After the war, Turing can finally devote himself to the materialization of the ideal machine designed in his article of 1936. He entered the National Laboratory of Physics, near London, where he wrote in three months the project to build a prototype of 'Automatic Computing Engine (ACE). It is not a simple calculator, as in competing American projects, but a machine capable of processing any type of data. With the plans quickly completed, Turing let programmers and engineers build the ACE, which did not come into service until 1950.

Meanwhile, in October 1948 he joined Max Newman's team at the University of Manchester. And it is in fact there that, in June of the same year, the first program in the world runs on a computer also designed largely according to Turing's ideas. Paradoxically, in this period of concretization of his work, the scientist begins to lose interest in this emerging computer science. "Because his deep ambition went far beyond," reveals Jean Lassègue. He wanted to build a brain equivalent capable of thinking. "

The thinking machine

Turing is now focusing on the conceptual possibility of lending intelligence to machines. In October 1950, he published his article entitled "The computer and intelligence" in the philosophical review Mind. Often considered as laying the basis for what will become artificial intelligence, the text opens with the game of imitation, in which the researcher imagines the way for a machine to pretend to be a human being.

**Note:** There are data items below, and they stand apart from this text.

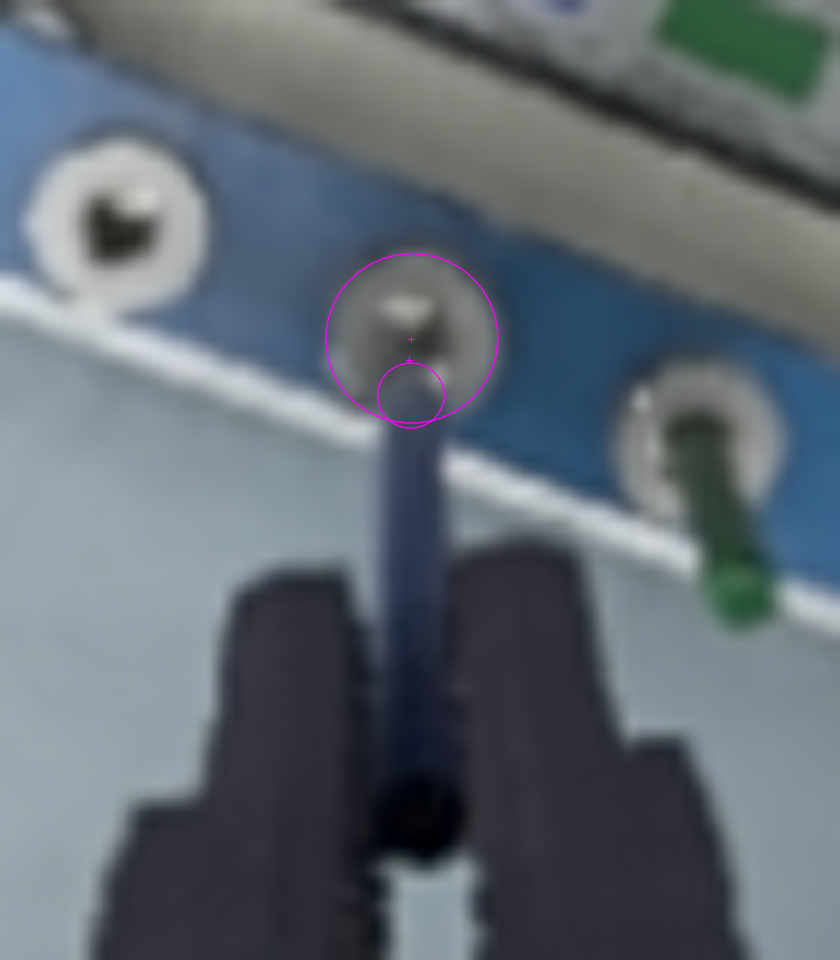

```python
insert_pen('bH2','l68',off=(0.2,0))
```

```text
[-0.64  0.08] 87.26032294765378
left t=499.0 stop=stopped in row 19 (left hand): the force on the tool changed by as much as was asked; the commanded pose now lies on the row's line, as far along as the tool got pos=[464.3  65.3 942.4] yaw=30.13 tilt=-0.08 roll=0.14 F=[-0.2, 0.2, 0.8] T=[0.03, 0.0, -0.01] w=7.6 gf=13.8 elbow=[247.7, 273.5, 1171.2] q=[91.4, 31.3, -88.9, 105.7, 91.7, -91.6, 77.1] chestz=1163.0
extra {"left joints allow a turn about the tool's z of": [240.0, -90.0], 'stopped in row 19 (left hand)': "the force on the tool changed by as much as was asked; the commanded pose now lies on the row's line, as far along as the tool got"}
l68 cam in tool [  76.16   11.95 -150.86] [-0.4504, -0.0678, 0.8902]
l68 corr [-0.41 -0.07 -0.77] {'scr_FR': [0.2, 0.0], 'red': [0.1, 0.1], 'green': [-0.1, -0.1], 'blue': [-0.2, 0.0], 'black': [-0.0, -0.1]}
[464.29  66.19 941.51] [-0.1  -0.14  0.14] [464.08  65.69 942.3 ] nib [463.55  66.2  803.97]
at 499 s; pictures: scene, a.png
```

"Besides, after having built the computer, a deterministic machine which exploits in all its extension the domain of what is calculable, Turing comes up against the biological processes which maintain with determinism a very different relationship", notes Jean Lassègue. It is impossible, for example, to predict the vagaries of the evolution of forms (leaves of a plant, animal jaws, etc.) over random micro-changes spread over thousands of millennia. By questioning the regularity of the distribution of the leaves of a plant and its mathematical rules, Alan Turing revives his childhood passion. The secret which he then endeavors to unravel becomes that of matter: how does it know what form to take? In 1952, he published an article on this question in the journal Philosophical Transactions of the Royal Society, which would become a founder in theoretical biology.

A tragic end

But the last two years of his life precipitated his tragic end. An adventure with a young man takes him to court, where he pleads guilty to "repeated indecent practices in the company of another man". Considering that he has too much work to go to prison, he accepts the alternative that is offered to him: chemical castration. They can do whatever they want with his body, he thinks, his mind, his software, will remain intact ... "But, under the effect of hormones, he is transformed into what he imagines to be a almost woman. What if thought and body had deeper connections than he thought? What if he was wrong? Asks Jean Lassègue, imagining the last thoughts of the mathematician. On June 7, 1954, Alan Turing was found stiff and cold in his bed. The cyanide apple has done its work.